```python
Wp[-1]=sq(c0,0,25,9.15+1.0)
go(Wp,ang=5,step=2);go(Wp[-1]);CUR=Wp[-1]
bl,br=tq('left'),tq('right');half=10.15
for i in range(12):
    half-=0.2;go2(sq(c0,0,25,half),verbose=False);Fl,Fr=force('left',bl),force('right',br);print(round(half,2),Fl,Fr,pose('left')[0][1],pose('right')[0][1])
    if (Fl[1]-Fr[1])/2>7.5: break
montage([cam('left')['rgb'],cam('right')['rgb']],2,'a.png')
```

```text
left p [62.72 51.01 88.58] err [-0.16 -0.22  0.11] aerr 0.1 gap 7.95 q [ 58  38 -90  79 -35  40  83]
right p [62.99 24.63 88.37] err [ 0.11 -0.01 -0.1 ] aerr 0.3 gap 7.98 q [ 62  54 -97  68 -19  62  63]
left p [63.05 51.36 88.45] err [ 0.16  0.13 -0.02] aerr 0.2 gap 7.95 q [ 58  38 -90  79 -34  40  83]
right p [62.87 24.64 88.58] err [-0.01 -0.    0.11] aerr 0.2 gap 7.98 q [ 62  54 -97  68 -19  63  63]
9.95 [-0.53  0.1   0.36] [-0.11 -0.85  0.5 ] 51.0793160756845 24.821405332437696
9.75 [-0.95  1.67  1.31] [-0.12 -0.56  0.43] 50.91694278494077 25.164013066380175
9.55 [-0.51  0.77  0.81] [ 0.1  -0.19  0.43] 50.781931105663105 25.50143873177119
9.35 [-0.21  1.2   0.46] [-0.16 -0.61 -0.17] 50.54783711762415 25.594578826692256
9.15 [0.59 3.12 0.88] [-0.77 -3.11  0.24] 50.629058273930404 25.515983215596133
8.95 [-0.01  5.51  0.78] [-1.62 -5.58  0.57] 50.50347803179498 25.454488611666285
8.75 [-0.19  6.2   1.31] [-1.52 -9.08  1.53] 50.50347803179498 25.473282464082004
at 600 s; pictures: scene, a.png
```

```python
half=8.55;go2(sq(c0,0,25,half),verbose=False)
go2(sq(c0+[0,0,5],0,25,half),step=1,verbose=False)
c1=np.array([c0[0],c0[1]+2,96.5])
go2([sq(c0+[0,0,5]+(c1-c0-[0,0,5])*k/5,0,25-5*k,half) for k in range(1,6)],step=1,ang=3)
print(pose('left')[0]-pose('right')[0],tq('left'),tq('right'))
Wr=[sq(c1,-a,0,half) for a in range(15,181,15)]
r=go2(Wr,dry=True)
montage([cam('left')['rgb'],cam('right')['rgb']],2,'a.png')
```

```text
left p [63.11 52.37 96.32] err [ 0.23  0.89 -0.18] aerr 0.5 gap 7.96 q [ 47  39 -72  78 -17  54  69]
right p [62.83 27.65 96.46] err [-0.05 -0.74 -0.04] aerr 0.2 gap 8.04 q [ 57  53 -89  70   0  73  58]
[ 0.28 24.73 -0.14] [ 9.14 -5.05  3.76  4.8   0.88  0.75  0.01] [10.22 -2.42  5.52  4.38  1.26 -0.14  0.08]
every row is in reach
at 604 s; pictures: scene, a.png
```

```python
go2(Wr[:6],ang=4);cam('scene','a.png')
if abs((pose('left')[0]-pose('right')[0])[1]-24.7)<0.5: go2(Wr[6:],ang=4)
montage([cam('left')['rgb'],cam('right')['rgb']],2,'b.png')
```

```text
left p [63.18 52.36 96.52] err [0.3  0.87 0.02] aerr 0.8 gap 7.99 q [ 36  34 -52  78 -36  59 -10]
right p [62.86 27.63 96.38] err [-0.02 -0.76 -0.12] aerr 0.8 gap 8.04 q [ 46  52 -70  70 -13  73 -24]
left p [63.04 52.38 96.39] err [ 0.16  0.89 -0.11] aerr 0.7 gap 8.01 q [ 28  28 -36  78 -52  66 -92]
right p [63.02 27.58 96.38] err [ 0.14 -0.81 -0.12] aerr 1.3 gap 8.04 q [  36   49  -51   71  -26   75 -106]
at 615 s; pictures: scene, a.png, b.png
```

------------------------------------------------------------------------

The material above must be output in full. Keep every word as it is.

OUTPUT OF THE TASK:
```python
Wp[-1]=sq(c0,0,25,9.15+1.0)
go(Wp,ang=5,step=2);go(Wp[-1]);CUR=Wp[-1]
bl,br=tq('left'),tq('right');half=10.15
for i in range(12):
    half-=0.2;go2(sq(c0,0,25,half),verbose=False);Fl,Fr=force('left',bl),force('right',br);print(round(half,2),Fl,Fr,pose('left')[0][1],pose('right')[0][1])
    if (Fl[1]-Fr[1])/2>7.5: break
montage([cam('left')['rgb'],cam('right')['rgb']],2,'a.png')
```

```text
left p [62.72 51.01 88.58] err [-0.16 -0.22  0.11] aerr 0.1 gap 7.95 q [ 58  38 -90  79 -35  40  83]
right p [62.99 24.63 88.37] err [ 0.11 -0.01 -0.1 ] aerr 0.3 gap 7.98 q [ 62  54 -97  68 -19  62  63]
left p [63.05 51.36 88.45] err [ 0.16  0.13 -0.02] aerr 0.2 gap 7.95 q [ 58  38 -90  79 -34  40  83]
right p [62.87 24.64 88.58] err [-0.01 -0.    0.11] aerr 0.2 gap 7.98 q [ 62  54 -97  68 -19  63  63]
9.95 [-0.53  0.1   0.36] [-0.11 -0.85  0.5 ] 51.0793160756845 24.821405332437696
9.75 [-0.95  1.67  1.31] [-0.12 -0.56  0.43] 50.91694278494077 25.164013066380175
9.55 [-0.51  0.77  0.81] [ 0.1  -0.19  0.43] 50.781931105663105 25.50143873177119
9.35 [-0.21  1.2   0.46] [-0.16 -0.61 -0.17] 50.54783711762415 25.594578826692256
9.15 [0.59 3.12 0.88] [-0.77 -3.11  0.24] 50.629058273930404 25.515983215596133
8.95 [-0.01  5.51  0.78] [-1.62 -5.58  0.57] 50.50347803179498 25.454488611666285
8.75 [-0.19  6.2   1.31] [-1.52 -9.08  1.53] 50.50347803179498 25.473282464082004
at 600 s; pictures: scene, a.png
```

```python
half=8.55;go2(sq(c0,0,25,half),verbose=False)
go2(sq(c0+[0,0,5],0,25,half),step=1,verbose=False)
c1=np.array([c0[0],c0[1]+2,96.5])
go2([sq(c0+[0,0,5]+(c1-c0-[0,0,5])*k/5,0,25-5*k,half) for k in range(1,6)],step=1,ang=3)
print(pose('left')[0]-pose('right')[0],tq('left'),tq('right'))
Wr=[sq(c1,-a,0,half) for a in range(15,181,15)]
r=go2(Wr,dry=True)
montage([cam('left')['rgb'],cam('right')['rgb']],2,'a.png')
```

```text
left p [63.11 52.37 96.32] err [ 0.23  0.89 -0.18] aerr 0.5 gap 7.96 q [ 47  39 -72  78 -17  54  69]
right p [62.83 27.65 96.46] err [-0.05 -0.74 -0.04] aerr 0.2 gap 8.04 q [ 57  53 -89  70   0  73  58]
[ 0.28 24.73 -0.14] [ 9.14 -5.05  3.76  4.8   0.88  0.75  0.01] [10.22 -2.42  5.52  4.38  1.26 -0.14  0.08]
every row is in reach
at 604 s; pictures: scene, a.png
```

```python
go2(Wr[:6],ang=4);cam('scene','a.png')
if abs((pose('left')[0]-pose('right')[0])[1]-24.7)<0.5: go2(Wr[6:],ang=4)
montage([cam('left')['rgb'],cam('right')['rgb']],2,'b.png')
```

```text
left p [63.18 52.36 96.52] err [0.3  0.87 0.02] aerr 0.8 gap 7.99 q [ 36  34 -52  78 -36  59 -10]
right p [62.86 27.63 96.38] err [-0.02 -0.76 -0.12] aerr 0.8 gap 8.04 q [ 46  52 -70  70 -13  73 -24]
left p [63.04 52.38 96.39] err [ 0.16  0.89 -0.11] aerr 0.7 gap 8.01 q [ 28  28 -36  78 -52  66 -92]
right p [63.02 27.58 96.38] err [ 0.14 -0.81 -0.12] aerr 1.3 gap 8.04 q [  36   49  -51   71  -26   75 -106]
at 615 s; pictures: scene, a.png, b.png
```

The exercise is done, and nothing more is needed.